If you poke around the Internet armed only with a trusty search engine, pieces of the puzzle start to fall into place.

Although he may deny it, his dream of being and editor started in about 1989. For this was when, after such disasters as Platypus Cove (more of which later) and Secret Valley that Australian television first showed that forgotten masterpiece of teenage programming, Press Gang.

Press Gang, from England, is the everyday story of the teenagers who run a school newspaper. In it, Spike, played by a young Dexter Fletcher, whom you may recall from Mutiny on the Bounty or Bugsy Malone, was the smooth sophisticated American assistant to the glamorous Editor Lynda Day, brought to life on the small screen by that boys' pin-up Julia Sawalha. Now whilst many young lads would have identified with the easy charm and devil-may-care-attitude of Spike (perhaps a future inspiration for the leather jacket and implausible accent for the character in Buffy), Steve was more drawn to the no-nonsense, story-at-any-cost bravado shown by Lynda.

In order to feel closer to his heroine he did two things.

Firstly, he started to write fan fiction, including some of the raciest Press Gang/Star Wars crossovers ever produced, perhaps even the only. He also grew his hair.

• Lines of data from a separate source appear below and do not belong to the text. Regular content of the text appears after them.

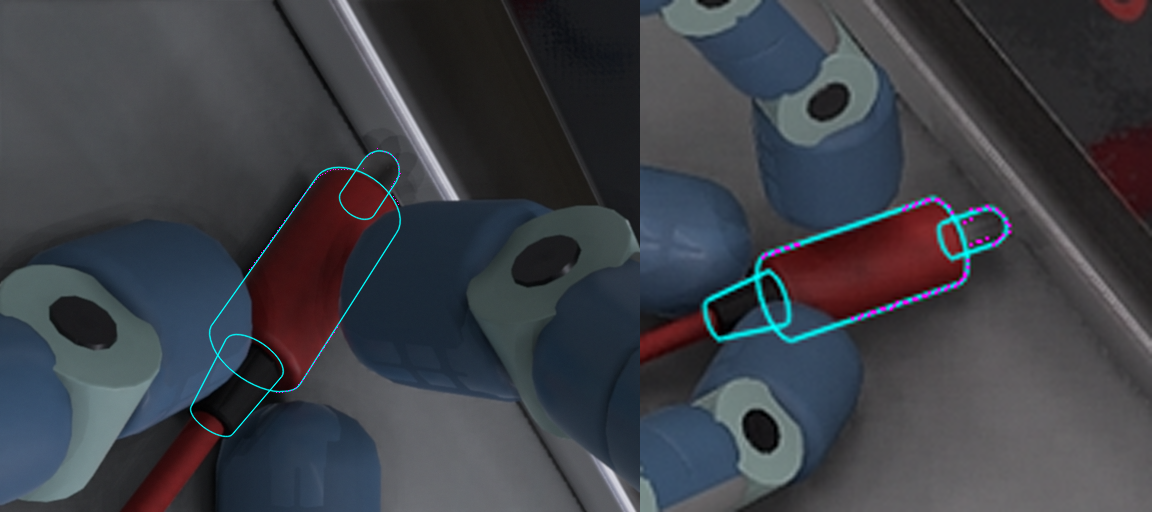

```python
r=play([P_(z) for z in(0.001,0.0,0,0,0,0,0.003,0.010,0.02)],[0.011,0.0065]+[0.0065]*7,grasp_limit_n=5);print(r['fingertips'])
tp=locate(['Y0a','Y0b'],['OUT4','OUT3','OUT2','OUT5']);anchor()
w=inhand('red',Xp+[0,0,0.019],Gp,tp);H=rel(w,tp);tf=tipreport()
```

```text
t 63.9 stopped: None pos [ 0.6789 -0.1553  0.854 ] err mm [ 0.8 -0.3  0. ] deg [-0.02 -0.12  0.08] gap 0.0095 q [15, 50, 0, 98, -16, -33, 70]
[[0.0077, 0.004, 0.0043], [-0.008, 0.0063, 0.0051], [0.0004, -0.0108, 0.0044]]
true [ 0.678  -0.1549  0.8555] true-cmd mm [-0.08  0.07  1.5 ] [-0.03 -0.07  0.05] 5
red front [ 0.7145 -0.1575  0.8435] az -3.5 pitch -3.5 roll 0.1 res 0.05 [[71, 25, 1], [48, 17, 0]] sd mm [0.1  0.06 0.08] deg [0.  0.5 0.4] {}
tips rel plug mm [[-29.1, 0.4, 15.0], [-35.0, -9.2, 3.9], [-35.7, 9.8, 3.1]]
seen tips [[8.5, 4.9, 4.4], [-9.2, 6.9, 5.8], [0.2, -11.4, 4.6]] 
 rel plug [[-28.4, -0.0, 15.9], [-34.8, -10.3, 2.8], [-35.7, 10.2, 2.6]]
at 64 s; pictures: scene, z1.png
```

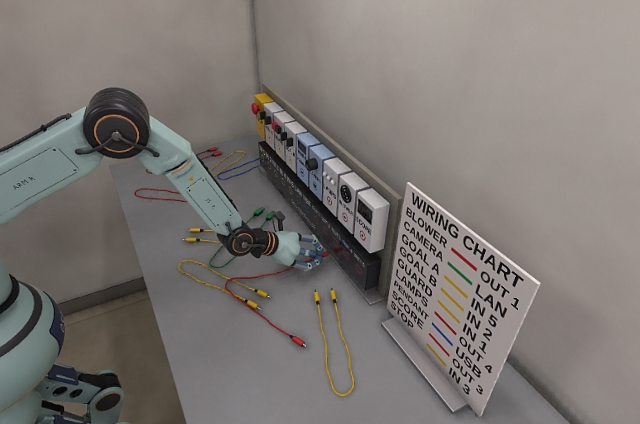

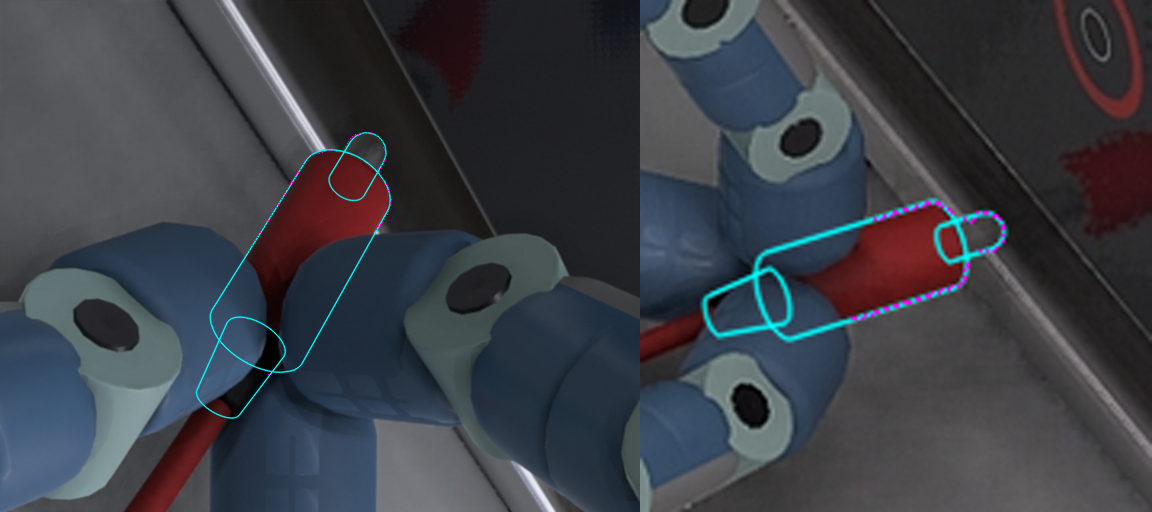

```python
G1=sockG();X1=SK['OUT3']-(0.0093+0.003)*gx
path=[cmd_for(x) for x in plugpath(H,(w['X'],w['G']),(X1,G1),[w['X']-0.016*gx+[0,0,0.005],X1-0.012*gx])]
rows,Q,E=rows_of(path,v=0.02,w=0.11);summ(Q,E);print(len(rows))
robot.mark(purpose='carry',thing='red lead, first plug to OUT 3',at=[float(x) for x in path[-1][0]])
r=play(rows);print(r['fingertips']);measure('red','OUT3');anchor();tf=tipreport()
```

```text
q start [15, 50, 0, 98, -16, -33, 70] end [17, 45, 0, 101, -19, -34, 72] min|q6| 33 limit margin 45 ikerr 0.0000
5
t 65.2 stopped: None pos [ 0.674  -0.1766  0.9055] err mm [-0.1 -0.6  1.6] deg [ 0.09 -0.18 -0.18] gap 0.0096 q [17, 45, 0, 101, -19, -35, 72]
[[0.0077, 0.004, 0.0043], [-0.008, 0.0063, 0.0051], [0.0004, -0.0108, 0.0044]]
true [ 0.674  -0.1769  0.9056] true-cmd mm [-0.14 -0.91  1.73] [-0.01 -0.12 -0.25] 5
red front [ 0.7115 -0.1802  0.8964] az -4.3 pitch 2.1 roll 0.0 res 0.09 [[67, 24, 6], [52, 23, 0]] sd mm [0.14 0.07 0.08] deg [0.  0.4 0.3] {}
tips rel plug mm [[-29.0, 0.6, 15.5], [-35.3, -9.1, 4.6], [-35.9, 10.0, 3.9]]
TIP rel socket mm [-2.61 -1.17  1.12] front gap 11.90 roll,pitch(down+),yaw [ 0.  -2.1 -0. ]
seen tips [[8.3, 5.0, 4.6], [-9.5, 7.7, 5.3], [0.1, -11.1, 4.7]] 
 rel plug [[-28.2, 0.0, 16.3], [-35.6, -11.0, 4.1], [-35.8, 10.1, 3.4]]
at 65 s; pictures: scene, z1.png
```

And whilst the mullet was starting to prove unfashionable in most of the western world, he preserved with those mousy ringlets until he too could strike fear into a sub-editor with a swish of his locks in the same way that Lynda did.

Picture of Lynda Day of Pressgang The remarkable similarity between Lynda Day
and Steve Darlington.
Picture of Steve Darlington of PTGPTB

Secondly, a more tellingly for you, Dear Reader, he started to forment the germ of an idea that would lead him to becoming an Editor like his darling Lynda. The editor, in fact, of the best roleplaying fanzine in the known world, Places To Go People To Be!

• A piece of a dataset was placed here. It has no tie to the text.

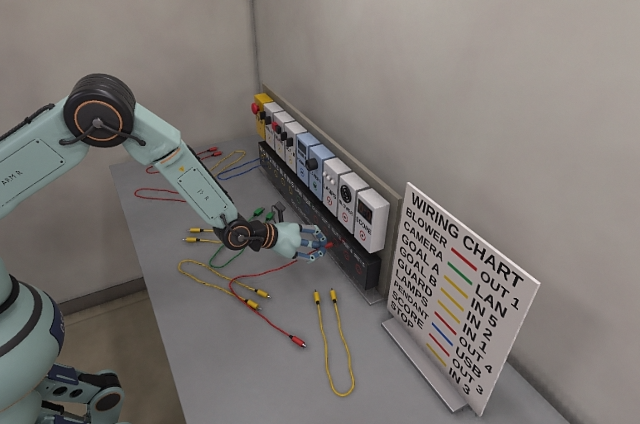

At this stage Steve needed some direction for his plans and this came in the shape of Arcane. For all you who don't remember when White Dwarf was more than a mere product catalogue for grey plastic soldiers, Arcane was a full colour English roleplaying magazine that ran for 20 issues between December 1995 and June 1997 (for more reminiscing see last month's highlights). Its untimely demise was as ever in this business due to unprofitability but this unfortunate incident was all that Steve needed. Girding his loins, he closeted himself into his room until February 1988 when he emerged shouting "Phoebe Cates" and brandishing the blueprint for the first issue of this zine.

Gathering around him a team of social outcasts, misfits and drunks off the streets of Brisbane, he soon had them marching to a different beat. With a swish of his curly locks, Ray "Tequila" Smith became Serverman, capable of creating at a glance validated HTML from badly laid out Word documents, and Brett "Panhandle" Matthews was transformed into SubEditor, a scorching writer and political wheeler-dealer.

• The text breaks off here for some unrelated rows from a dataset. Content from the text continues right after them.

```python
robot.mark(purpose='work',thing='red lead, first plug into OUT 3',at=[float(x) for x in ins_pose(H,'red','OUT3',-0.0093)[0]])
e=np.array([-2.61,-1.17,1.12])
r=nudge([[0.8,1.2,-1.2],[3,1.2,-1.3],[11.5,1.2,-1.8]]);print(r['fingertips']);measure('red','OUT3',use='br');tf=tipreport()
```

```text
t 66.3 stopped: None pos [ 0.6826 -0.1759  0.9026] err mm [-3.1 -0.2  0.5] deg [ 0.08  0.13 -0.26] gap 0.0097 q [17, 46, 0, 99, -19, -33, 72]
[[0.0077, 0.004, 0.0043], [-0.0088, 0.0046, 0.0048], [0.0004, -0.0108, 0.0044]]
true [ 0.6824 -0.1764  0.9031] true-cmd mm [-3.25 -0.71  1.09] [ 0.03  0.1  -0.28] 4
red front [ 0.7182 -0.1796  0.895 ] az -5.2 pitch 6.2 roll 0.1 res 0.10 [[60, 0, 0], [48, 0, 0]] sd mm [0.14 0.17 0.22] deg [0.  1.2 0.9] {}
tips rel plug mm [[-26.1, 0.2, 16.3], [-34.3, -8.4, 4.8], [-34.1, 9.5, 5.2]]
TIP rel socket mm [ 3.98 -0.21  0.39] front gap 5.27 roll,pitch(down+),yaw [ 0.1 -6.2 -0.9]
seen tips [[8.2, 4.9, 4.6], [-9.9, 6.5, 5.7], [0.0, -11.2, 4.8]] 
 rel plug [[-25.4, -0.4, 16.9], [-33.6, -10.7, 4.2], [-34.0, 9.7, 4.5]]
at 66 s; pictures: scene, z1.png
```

Under his direction not only has Places To Go People To Be gone from strength to strength as a centre of excellence for roleplaying writing but it is also translated into French and soon Dutch. Steve has used it as a springboard to make his name known to a sizeable proportion of the roleplaying community, and mostly for the better, as a straight talking guy with an honest pen and an eye for a decent turn of phrase.

I joined the staff in February 1999, year two of the zine. Steve knocked my first piece into shape and has always been willing to help me improve my copy. Sometimes against my better judgement but he usually has the last word. I have certainly enjoyed my time here and I'll try to make sure that the zine carries on in the same tradition as Steve for many years to come.

But what of the monotreme I hear you ask? As a youngster, Steve was left with a poor impression of this wonderful creature by the appalling Platypus Cove mentioned earlier. In order to rehabilitate and promote the image of this other antipodean native, he has taken to using the sobriquet "The Platypus of Death", referring of course to its poisonous spurs. Whether he has also taken to wearing flippers and a bill and fighting crime in Queensland's capital city has yet to be settled.

So there you have it Steve Darlington, the man who gave me my break, taught me most of what he knows and now trusts me to run his fanzine for him.

God help us all.

Steve Dempsey is Editor-in-Chief of PTGPTB.